Ormai sta assumendo i contorni di una telenovela, la questione Mac Pro. Fermi ormai all'estate 2010 in termini di aggiornamenti, continuano a tirare con Xeon ormai superati e la altrettanto superata serie HD 5xxx di AMD Radeon. E dire che Sandy Bridge-E portava buoni auspici. Per novembre sembrava fosse tutto pronto per l'arrivo del tanto agognato momento di acquistare per coloro che sono in attesa della nuova revisione del "gigante" dei Mac. Purtroppo si dovrà mordere il freno ancora per alcuni mesi. Lo rivela oggi Macrumors.

Il sito ha infatti messo in luce un report dell'affidabile CPU-World di una decina di giorni fa, nel quale viene spiegato come Intel già nel corso del mese scorso abbia informato durante la conferenza IDF del rinvio dei nuovi Xeon E5 basati proprio su architettura Sandy Bridge-E. Le roadmap più recenti hanno confermato poi il tutto: il rinvio è di fatto di un intero trimestre. Ciò significa che se si parlava di metà novembre per l'uscita, ora si può parlare tranquillamente di metà febbraio 2012. Questo non porta solo all'ennesimo ritardo per i prossimi Mac Pro, ma anche probabili conseguenze spiacevoli per Ivy Bridge, la cui uscita potrebbe essere spostata in avanti per non pestare i piedi a Sandy Bridge-E oppure scaglionata come sta succedendo già ora con l'attuale architettura, dando precedenza alle fasce mobile e mainstream e rischiando di ritrovarsi poi il successivo aggiornamento dei Mac Pro a chissà quando.

Il ritardo condiziona Apple non solo per i processori, ma anche per le schede grafiche: ormai, visto quanto poco manca all'uscita, si può dare per scontato il salto totale delle Radeon serie HD 6xxx a favore di quelle HD 7xxx in arrivo.
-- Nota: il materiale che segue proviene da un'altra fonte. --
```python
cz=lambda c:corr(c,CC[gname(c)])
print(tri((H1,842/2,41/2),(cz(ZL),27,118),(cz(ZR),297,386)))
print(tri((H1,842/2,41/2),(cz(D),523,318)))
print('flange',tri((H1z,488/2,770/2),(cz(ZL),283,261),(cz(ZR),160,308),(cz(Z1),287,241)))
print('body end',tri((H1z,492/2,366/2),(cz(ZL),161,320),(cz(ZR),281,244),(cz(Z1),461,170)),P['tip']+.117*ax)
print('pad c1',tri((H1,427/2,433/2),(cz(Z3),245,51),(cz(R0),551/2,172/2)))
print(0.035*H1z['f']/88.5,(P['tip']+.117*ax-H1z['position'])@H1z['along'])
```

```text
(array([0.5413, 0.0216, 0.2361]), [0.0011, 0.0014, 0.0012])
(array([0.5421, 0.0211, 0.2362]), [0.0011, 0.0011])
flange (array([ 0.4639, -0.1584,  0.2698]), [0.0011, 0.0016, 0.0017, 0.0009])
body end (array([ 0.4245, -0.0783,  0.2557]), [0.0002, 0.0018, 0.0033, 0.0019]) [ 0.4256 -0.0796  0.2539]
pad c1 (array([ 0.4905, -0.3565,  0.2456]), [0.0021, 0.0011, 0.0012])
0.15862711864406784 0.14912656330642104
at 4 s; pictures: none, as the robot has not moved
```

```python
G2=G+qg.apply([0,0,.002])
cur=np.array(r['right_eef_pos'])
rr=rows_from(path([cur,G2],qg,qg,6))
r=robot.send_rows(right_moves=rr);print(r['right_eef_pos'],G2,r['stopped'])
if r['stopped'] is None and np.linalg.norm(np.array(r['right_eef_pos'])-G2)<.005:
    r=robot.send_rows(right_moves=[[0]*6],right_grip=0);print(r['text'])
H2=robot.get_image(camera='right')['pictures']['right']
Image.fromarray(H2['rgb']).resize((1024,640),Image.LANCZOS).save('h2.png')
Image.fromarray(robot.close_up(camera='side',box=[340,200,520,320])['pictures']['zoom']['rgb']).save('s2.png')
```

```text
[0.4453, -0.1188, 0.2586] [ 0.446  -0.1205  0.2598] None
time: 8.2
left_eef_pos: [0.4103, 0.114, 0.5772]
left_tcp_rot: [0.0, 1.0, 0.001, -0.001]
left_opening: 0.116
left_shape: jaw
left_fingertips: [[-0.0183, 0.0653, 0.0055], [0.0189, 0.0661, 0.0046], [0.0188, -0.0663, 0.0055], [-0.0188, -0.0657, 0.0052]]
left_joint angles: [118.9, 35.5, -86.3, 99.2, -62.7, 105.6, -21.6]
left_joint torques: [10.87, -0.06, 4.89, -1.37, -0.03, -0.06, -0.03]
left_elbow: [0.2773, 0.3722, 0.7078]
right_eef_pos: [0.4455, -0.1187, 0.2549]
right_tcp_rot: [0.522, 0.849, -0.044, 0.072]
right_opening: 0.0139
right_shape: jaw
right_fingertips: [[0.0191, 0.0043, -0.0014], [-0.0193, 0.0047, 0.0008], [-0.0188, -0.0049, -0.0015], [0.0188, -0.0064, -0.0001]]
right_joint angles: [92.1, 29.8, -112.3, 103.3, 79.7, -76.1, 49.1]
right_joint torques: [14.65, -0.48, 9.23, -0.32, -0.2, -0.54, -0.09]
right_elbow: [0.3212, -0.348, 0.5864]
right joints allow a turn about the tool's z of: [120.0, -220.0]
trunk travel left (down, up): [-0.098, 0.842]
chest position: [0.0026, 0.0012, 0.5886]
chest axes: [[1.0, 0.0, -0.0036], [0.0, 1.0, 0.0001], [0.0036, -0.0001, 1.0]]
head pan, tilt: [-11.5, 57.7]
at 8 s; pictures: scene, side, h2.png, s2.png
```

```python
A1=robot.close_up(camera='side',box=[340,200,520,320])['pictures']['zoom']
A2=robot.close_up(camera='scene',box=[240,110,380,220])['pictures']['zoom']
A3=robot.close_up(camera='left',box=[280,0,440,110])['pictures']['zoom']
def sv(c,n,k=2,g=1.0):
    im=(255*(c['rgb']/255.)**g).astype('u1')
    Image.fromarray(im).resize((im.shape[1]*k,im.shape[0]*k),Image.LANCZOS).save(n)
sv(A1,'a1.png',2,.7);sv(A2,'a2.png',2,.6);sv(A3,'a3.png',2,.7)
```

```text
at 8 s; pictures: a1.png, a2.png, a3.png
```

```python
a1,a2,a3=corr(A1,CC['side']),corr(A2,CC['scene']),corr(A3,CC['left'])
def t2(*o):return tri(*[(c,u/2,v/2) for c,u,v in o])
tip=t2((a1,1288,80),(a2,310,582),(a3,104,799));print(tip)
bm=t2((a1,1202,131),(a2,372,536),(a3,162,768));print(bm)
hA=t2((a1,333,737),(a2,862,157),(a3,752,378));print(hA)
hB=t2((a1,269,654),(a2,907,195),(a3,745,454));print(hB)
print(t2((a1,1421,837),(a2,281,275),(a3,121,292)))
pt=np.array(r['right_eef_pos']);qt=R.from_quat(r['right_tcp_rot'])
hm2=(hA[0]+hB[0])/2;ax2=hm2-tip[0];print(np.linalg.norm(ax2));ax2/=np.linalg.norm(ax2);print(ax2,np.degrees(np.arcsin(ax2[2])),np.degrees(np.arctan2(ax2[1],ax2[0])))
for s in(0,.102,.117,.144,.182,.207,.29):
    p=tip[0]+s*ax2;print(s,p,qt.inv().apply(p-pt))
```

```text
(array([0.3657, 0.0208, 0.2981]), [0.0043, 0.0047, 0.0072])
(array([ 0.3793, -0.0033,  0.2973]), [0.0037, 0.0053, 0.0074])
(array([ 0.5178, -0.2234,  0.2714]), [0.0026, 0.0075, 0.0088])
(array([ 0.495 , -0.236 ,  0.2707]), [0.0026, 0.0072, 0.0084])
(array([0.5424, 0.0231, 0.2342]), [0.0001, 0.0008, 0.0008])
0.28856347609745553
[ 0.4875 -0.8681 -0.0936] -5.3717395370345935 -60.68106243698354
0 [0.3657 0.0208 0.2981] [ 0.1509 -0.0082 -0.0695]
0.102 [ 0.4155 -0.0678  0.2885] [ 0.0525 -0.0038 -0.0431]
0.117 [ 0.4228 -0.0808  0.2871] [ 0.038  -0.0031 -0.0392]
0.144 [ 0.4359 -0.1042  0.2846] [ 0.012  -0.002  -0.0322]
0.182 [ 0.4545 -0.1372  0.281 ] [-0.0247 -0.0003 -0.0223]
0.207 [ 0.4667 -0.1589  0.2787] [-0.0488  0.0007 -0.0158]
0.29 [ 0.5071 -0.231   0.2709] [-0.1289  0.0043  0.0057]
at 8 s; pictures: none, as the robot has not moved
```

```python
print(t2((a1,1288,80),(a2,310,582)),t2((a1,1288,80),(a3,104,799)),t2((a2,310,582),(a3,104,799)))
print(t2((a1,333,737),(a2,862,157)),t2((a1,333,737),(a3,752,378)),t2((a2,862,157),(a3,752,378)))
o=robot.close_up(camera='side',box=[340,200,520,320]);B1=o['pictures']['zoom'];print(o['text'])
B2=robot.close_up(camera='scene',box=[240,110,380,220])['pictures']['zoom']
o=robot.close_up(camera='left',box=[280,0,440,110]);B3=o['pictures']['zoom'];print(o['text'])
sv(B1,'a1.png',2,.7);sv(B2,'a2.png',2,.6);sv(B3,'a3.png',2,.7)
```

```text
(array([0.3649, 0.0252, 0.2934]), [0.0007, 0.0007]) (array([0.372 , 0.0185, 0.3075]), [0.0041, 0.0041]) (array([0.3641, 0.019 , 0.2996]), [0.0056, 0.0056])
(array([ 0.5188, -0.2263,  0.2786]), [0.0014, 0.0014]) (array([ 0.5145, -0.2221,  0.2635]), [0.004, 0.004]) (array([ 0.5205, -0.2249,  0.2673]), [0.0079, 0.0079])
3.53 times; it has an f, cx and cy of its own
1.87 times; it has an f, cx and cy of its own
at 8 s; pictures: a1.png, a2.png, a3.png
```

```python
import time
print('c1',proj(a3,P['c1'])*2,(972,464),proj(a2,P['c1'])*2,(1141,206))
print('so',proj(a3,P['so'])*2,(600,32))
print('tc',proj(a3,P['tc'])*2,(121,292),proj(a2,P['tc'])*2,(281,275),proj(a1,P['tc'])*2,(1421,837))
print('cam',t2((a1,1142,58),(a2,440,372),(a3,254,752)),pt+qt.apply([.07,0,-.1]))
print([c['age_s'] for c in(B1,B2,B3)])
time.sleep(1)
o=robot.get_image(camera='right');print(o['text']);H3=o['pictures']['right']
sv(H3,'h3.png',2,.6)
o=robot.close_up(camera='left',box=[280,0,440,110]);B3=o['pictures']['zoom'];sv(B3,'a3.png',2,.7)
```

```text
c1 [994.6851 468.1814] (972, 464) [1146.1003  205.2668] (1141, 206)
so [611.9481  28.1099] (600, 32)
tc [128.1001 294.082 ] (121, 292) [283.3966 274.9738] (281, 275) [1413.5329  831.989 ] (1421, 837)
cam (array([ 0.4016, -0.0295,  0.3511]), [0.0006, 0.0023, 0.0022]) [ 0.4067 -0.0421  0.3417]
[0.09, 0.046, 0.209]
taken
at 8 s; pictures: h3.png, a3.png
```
Purtroppo, anche volendo, per accorciare i tempi, la soluzione Bulldozer/Opteron non è praticabile: le performance dei più recenti processori AMD arrivano, con 8 core, a sfiorare solamente quelle degli i7 Sandy Bridge di fascia alta con la metà dei core. Visto lo stato delle cose, mettere Bulldozer come soluzione di emergenza significherebbe non far fare ai Mac Pro un salto prestazionale, anzi. L'unica soluzione, dunque, è aspettare e avere pazienza, sperando che a Santa Clara si muovano un po' e non dormano troppo sugli allori contando come al solito sulla loro posizione dominante.